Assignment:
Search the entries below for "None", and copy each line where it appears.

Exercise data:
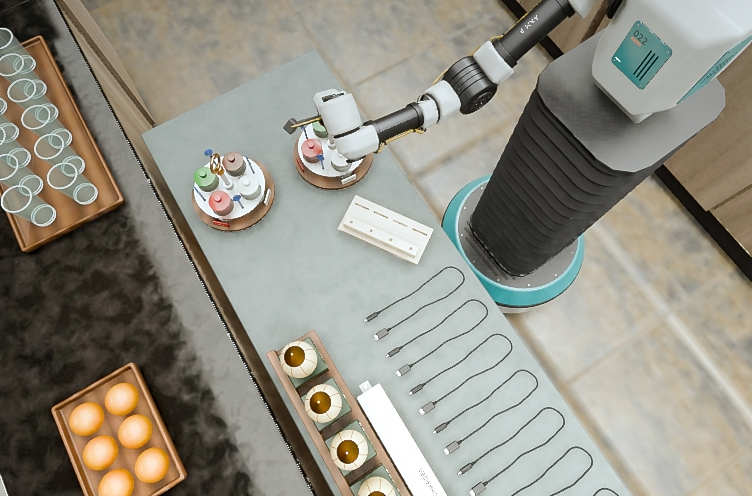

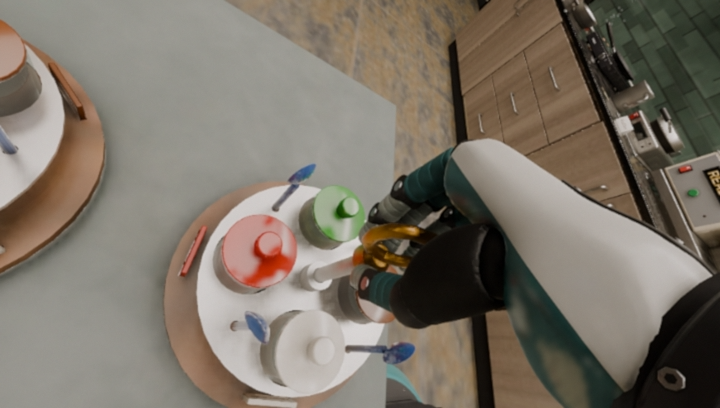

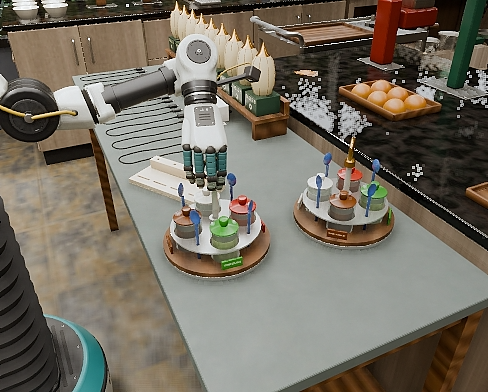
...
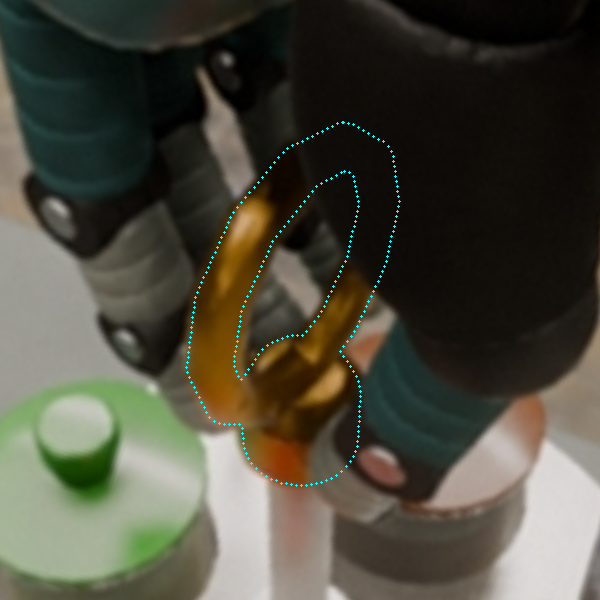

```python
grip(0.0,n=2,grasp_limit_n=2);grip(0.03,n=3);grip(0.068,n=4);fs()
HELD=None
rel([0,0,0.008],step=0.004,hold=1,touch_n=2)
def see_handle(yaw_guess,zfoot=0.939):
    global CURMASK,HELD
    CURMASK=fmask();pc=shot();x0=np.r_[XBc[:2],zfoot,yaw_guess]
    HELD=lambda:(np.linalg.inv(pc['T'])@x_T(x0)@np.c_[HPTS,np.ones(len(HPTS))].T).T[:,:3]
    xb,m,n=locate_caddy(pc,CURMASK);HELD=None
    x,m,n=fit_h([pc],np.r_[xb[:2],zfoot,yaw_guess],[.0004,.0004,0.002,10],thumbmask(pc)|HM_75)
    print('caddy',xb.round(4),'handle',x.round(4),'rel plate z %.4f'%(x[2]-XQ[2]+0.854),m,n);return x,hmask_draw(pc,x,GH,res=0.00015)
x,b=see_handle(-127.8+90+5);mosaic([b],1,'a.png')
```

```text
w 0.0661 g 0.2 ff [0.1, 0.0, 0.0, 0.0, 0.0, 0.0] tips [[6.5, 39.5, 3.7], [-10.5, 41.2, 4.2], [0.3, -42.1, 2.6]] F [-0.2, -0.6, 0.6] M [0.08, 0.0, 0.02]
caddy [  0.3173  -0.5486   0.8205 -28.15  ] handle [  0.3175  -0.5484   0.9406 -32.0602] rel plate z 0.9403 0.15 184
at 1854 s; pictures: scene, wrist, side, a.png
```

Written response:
HELD=None
    xb,m,n=locate_caddy(pc,CURMASK);HELD=None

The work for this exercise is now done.